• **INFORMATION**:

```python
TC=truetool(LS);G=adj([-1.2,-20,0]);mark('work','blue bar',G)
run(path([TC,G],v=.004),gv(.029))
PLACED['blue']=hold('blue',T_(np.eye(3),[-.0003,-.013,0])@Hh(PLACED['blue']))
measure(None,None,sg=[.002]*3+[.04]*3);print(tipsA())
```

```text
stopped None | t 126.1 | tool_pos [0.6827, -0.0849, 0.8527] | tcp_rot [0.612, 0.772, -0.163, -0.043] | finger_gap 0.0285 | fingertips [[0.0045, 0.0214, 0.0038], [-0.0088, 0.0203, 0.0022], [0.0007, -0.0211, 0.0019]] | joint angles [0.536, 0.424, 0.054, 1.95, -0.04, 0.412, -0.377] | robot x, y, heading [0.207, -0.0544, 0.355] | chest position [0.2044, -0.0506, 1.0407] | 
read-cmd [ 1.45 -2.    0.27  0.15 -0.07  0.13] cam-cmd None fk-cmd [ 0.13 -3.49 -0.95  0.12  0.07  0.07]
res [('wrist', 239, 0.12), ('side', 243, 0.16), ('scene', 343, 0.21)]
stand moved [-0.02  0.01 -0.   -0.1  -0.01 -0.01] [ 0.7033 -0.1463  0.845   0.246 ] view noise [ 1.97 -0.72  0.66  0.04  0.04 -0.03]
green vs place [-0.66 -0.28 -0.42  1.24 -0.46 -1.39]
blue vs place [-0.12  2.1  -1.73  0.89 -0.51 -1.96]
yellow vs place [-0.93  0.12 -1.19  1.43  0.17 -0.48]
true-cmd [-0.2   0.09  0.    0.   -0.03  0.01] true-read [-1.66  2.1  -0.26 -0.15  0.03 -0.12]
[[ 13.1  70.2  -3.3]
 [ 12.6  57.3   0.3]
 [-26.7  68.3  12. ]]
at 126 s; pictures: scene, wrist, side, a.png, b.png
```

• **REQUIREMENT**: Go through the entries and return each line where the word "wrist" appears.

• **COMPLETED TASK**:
res [('wrist', 239, 0.12), ('side', 243, 0.16), ('scene', 343, 0.21)]
at 126 s; pictures: scene, wrist, side, a.png, b.png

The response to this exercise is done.